Observability, on the other hand, is about asking questions. Any questions. Open-ended questions. Frustrating questions. Half-assed descriptions of a vague behavior from a sleepy user half a world away types of questions. Do you have the data at your fingertips that will let you dive deep and observe the actual behavior the user is reporting, from her perspective, and draw a valid conclusion about what is happening and why? Then your observability is excellent, at least for that answer.

Typically in the past we have not had access to that type of information. Answering specific questions has been effectively impossible. For most of our history, this has frankly been due to storage costs. The late generations of observability tooling have not been made possible by the discovery of some fantastic new computer science, they have been made possible by cheaper storage costs and made necessary by escalating complexity and feature sets (and architecture decoupling) of the services we observe. Those trends were also made possible by the cheapening of hardware, so it’s Moore’s law all the way down.

In the past, all we could afford to look at and care about was the health of a system. And we bundled all our complexity into a monolith, to which we could attach a debugger in case of last result. Now we have to hop the network between functions, not just between us and third parties.

The time has come for a more open-ended set of mandates and practices. Monitoring has provided us with a rich set of starting points to mine for inspiration.

looking back through the rear-view mirror

Observability requires instrumentation

A system is “observable” to the extent that you can explain what is happening on the inside just from observing it on the outside.

Observability is absolutely, utterly about instrumentation. The delta between observability and monitoring is absolutely the parts that are software engineering-focused. The easiest and most dependable way is to instrument your own damn code.

(Some people will get all high and mighty here and say the only TRUE observability consists of sniffing the network. These people all seem to be network-sniffing observability vendors, but there’s probably no correlation there. IMO sniffing can be super awesome but tcpdump output is hard to wrangle, and the highest signal-from-noise ratio right now comes from developers pointing to a value and saying, “that one, print that one.” Obviously one should remember that this process is inherently imperfect too, but in my experience it’s the best we’ve got. Not EVERYTHING goes over the network, ffs.)

What? You didn’t write your own database?

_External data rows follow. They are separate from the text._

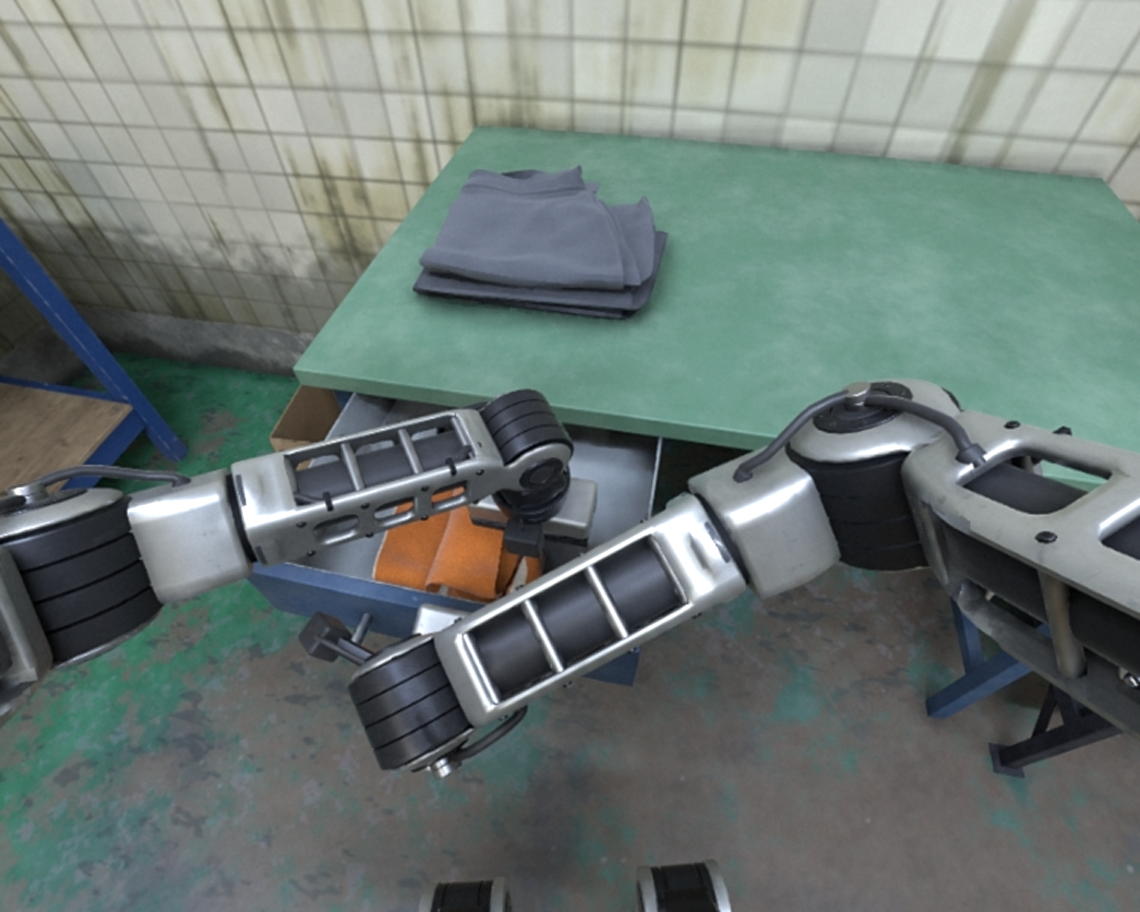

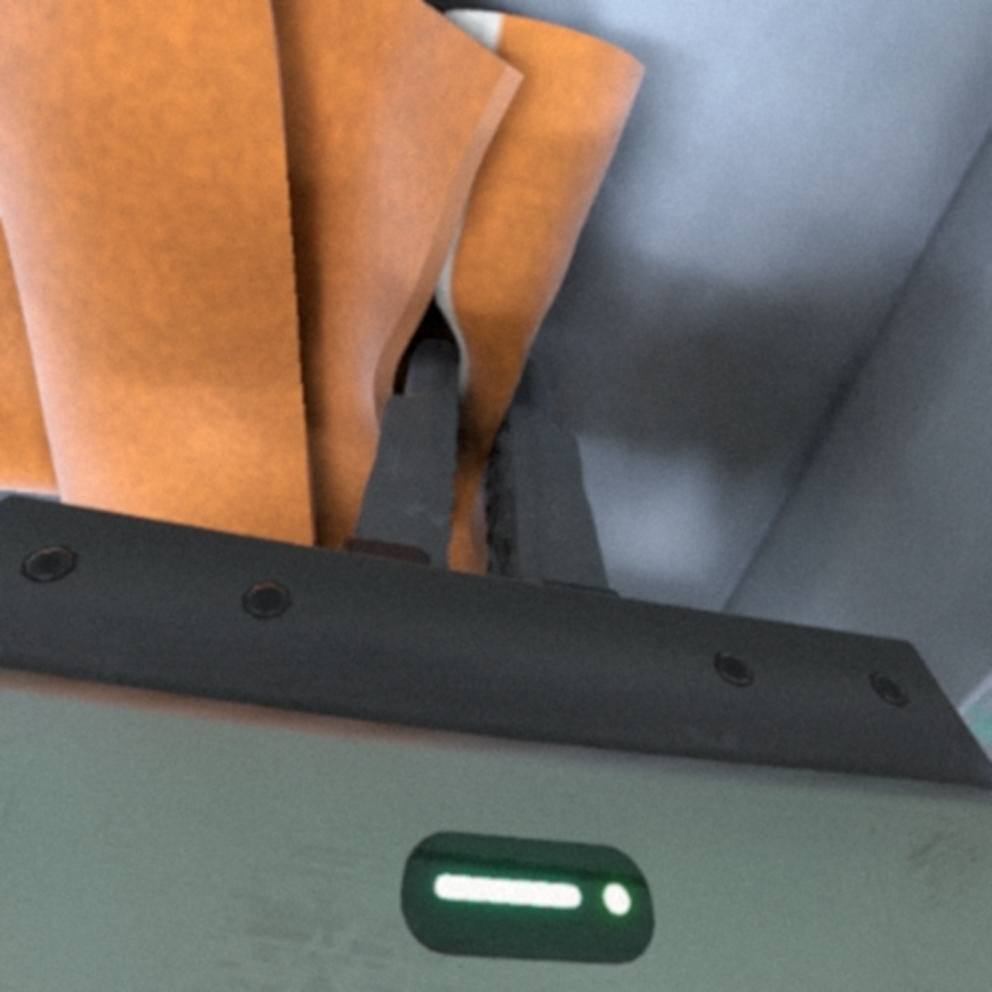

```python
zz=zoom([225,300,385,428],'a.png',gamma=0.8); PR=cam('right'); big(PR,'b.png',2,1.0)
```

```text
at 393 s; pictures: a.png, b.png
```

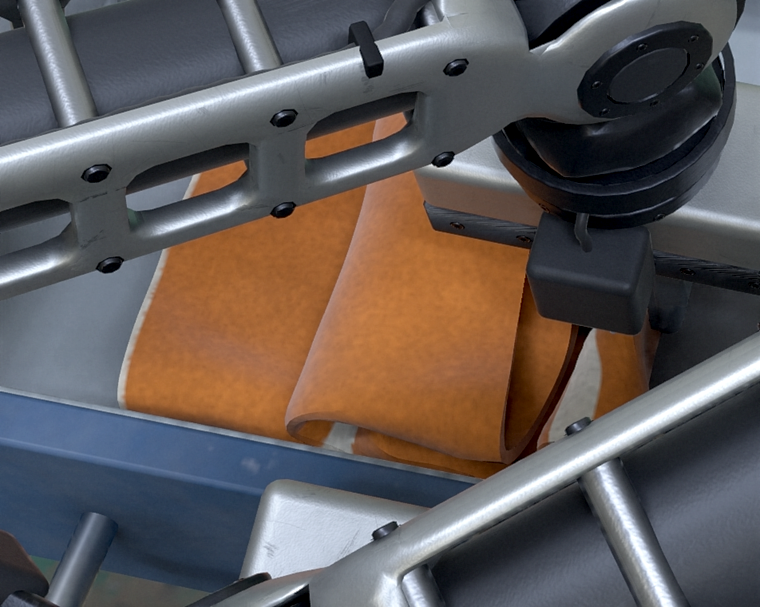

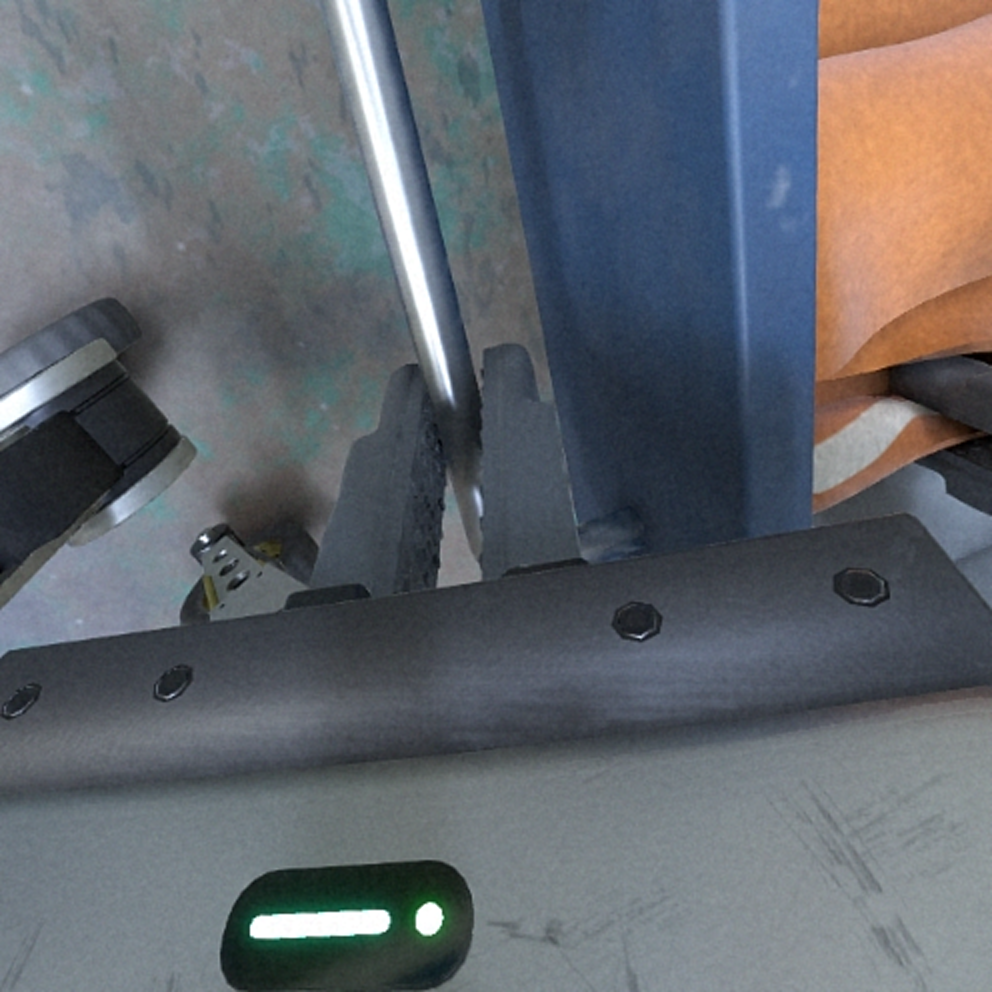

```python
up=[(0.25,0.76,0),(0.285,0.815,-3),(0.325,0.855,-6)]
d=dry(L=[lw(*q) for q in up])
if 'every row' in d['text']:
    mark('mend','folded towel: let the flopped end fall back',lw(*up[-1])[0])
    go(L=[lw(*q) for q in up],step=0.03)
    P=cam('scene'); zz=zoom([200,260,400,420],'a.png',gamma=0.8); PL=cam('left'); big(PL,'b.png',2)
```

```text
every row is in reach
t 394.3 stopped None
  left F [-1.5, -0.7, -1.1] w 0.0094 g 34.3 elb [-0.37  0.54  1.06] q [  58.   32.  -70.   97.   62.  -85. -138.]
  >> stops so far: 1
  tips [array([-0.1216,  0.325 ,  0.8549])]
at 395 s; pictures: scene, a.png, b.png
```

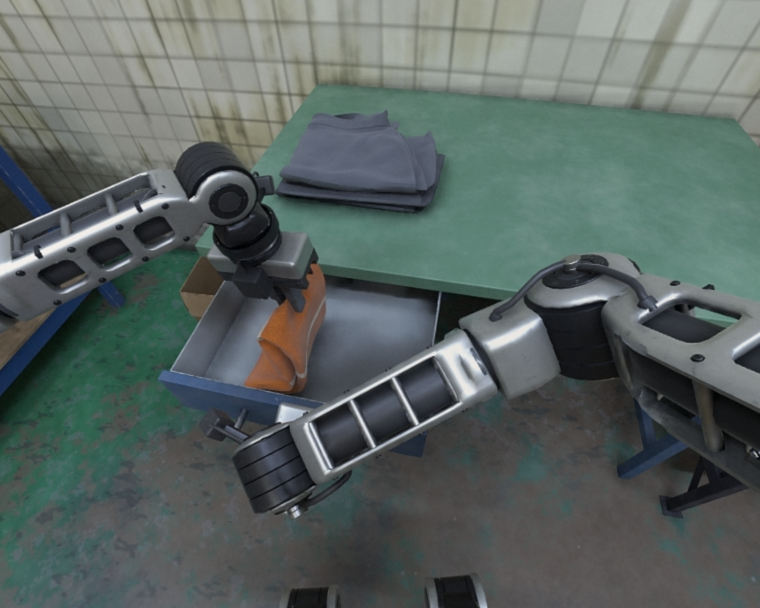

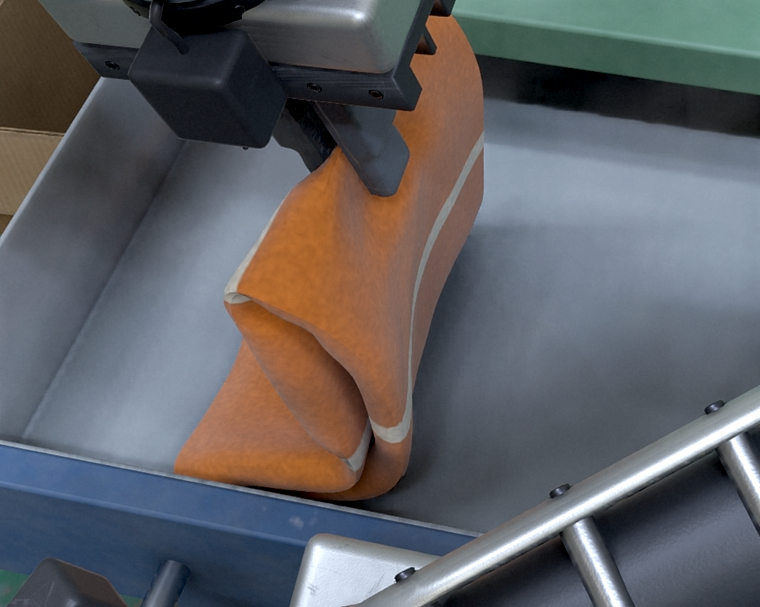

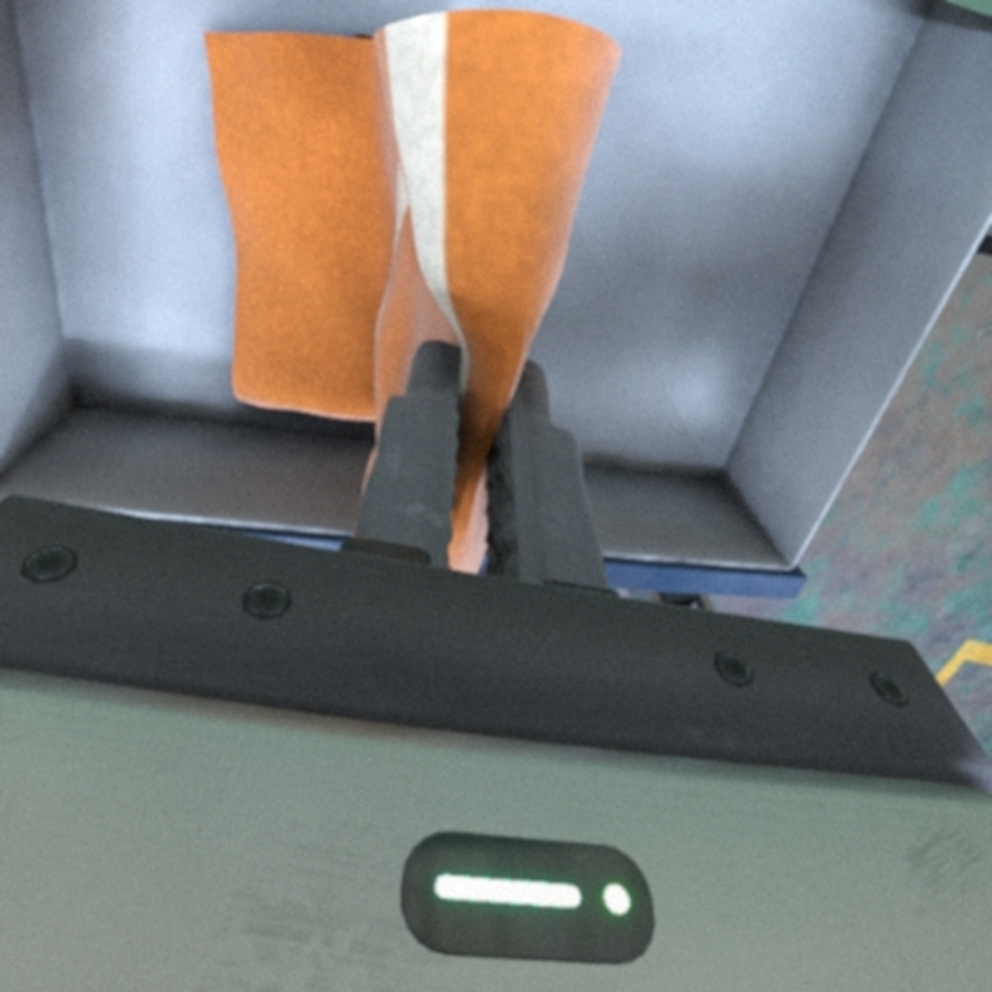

You can’t instrument everything, though. Presumably most of us don’t write our own databases (cough), although they do tend to be well-instrumented. Pulling the data out can be non trivial, but it’s incredibly worth the effort. More on this in the best practices list below.

So yeah–you can’t instrument everything. You shouldn’t try. That’s a better game for cheap metrics and monitoring techniques. You should try to instrument the most useful and relevant stuff, the stuff that will empower you to ask rich, relevant questions. Like, instead of adding a counter or tick or gauge for everything in /proc (lol), focus on the high-cardinality information, timing around network hops, queries.

(A little of this will be a bit Honeycomb-specific (also somewhat Facebook-specific, with a splash of distributed tracing-specific), because these are the tools we have. Much like early monitoring manifestos annoyingly refer to “tags” and other graphite or time-series implementation specifics. Sorry!)

Guiding principles for observability

  • The health of each end-to-end request is of primary importance. You’re looking for any needle or group of needles in the haystack of needles. Context is critically important, because it provides you with more and more ways to see what else might be affected, or what the things going wrong have in common. Ordering is also important. Services will diverge in their opinion of where the time went.
  • The health of each high-cardinality slice is of next-order importance (for each user, each shopping cart, each region, each instance ID, each firmware version, each device ID, and any of them combined with any of the others.)
  • The health of the system doesn’t really matter. Leave that to the metrics and monitoring tools.
  • You don’t know what questions you’re going to have. Think about future you, not current you.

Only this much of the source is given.